Reduction of Process Induced Porosity for Ultrafuse 316L through Parameter Optimization of Creality Ender 3 V2 and Makerbot Method X

Abstract

Metal-based additive manufacturing (MBAM) has enabled rapid prototyping and one-off production, but the cost of equipment has limited widespread adoption. Recent developments in hybrid filaments and processes have created more accessible methods for MBAM, leveraging common fused filament fabrication (FFF) printers and Ultrafuse 316L metal filament. This technique has shown promise but suffered from large pore formations along parallel print paths. To reduce the formation of process-dependent pores, a design of experiments (DOE) was conducted to investigate the effects of varying extrusion parameters such as layer height, line width, and extrusion multiplier for tensile samples produced on a Creality Ender 3 V2 and MakerBot Method X. Characterization techniques included tensile testing, microhardness, density measurements, and optical microscopy; findings were compared to samples produced via laser-powder bed fusion (L-PBF) and from 316L plate.
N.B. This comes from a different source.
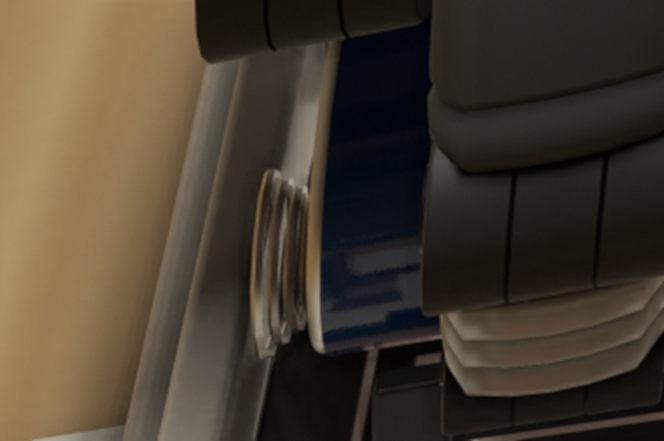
The Method X produced components with approximately 1% porosity and the Ender 4% porosity. Mechanical properties for both FFF printers were comparable to previous research, with an increase in tensile strength for the Method X. Despite the increased porosity in the Ender samples, only a 7% reduction in strength from the average yield in Method X samples (153.6 MPa) was observed. It was found that a combination of increased layer height and extrusion rate led to improved mechanical properties in parts printed on the Ender, while the default Makerbot settings resulted in the best overall performance for Ultrafuse 316L samples.